Так что никто не понял бы меня, если бы моя свадьба оказалась излишне скромной. Но с другой стороны, невеста была сиротою, и весь свадебный обряд, в том числе и венчание, проходил у меня.
Я, как ничего не понимающий в этом деле, был отстранен от участия в приготовлениях. С моей стороны все решали Борис Кошкаров и Хворостинин. Назначались дружки-тысяцкие. Со стороны же невесты было столько принимающих участие в подготовке, что запомнить всех казалось просто невозможным.
Первый день свадьбы слился в одно непрекращающееся действо с переодеваниями, поклонами, поездкой за невестой, по-прежнему скрытой от меня платком и меховой одеждой. Потом началось венчание в нашей церкви, осыпание хмелем и прочие процедуры.
В себя я пришел лишь на постели, где меня, как полагается, раздели, и я сидел в одной нагольной шубе, пока мою жену раздевали за занавеской хихикающие боярыни.
Потом нас оставили, но я знал, что за дверями неусыпно сидят двое постельничих и ловят каждый звук.
Я встал и заглянул за занавеску – оттуда на меня уставились два блестящих девичьх глаза. Хорошенькая девчонка в распахнутой шубке, одетой на сорочку, испуганно глядела на меня. Мне сразу полегчало – не обманул Хворостинин. Я взял ее за руку, и она послушно пошла со мной к постели и так же послушно, не говоря ни слова, сняла шубу и легла.
Я погладил ее по голове и обнял, она лежала напряженная как струна. Я начал гладить ее по спине, ягодицам, целовать грудь, она немного расслабилась, а я продолжал ее целовать. И вдруг услышал сердитый шепот:
– Ты чего ждешь, уд у тебя давно стоит, делай дело, я же боюсь, вся от страху сомлела!
Ну что же, пришлось, как сказала моя жена, делать дело, которое заняло совсем немного времени.
Потом мне пришлось, накинув шубу, выходить и сообщать, что все в порядке.
После следовало сполоснуться и, накинув халат и шубу, сидеть на постели, пока мою жену будут обмывать подружки и замачивать ее сорочки в тазах.
И после этого опять все слилось в одном бесконечном процессе поедания холодцов, фруктов, а потом уже все сидели, ели и пили, сколько влезет.
Утром нас ждала баня, а потом все повторилось, только в немного меньшем масштабе, ну а на третий день гости начали потихоньку разъезжаться.
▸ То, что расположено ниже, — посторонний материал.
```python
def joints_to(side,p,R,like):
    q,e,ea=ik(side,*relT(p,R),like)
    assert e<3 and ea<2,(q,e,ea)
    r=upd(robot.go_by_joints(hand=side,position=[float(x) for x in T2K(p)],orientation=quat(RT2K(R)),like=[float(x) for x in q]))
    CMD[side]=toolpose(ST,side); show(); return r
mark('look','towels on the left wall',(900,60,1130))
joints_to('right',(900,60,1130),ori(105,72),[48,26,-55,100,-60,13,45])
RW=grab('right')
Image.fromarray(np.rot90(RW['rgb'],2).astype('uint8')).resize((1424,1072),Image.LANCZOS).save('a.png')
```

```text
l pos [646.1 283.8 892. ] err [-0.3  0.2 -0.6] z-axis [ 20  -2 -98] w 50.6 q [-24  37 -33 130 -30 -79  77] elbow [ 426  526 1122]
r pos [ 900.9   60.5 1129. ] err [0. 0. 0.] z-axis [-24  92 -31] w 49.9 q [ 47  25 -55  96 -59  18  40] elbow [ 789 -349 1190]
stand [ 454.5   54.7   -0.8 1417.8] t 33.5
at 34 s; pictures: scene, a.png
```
И я с молодой женой наконец смог заняться тем, чем должны заниматься все молодожены.
Начались короткие зимние дни. Все как-то резко замедлилось. Даже больных в нашей больничке стало совсем мало. Ученики, которые занимались у меня уже с середины лета, кое-что начали соображать в анатомии и могли связно отвечать на каверзные вопросы. Я надеялся, что к весне у меня будет первый выпуск лекарей, которые смогут работать в этом качестве под моим надзором и сами будут учить кое-чему новых учеников. Появилась пара талантливых пареньков, которые не только слушали меня, но и активно интересовались тем, что я рассказываю, и задавали кучу вопросов. На многие вопросы я старался не отвечать, а отсылал любопытных к отцу Варфоломею и, как правило, больше эти вопросы не всплывали.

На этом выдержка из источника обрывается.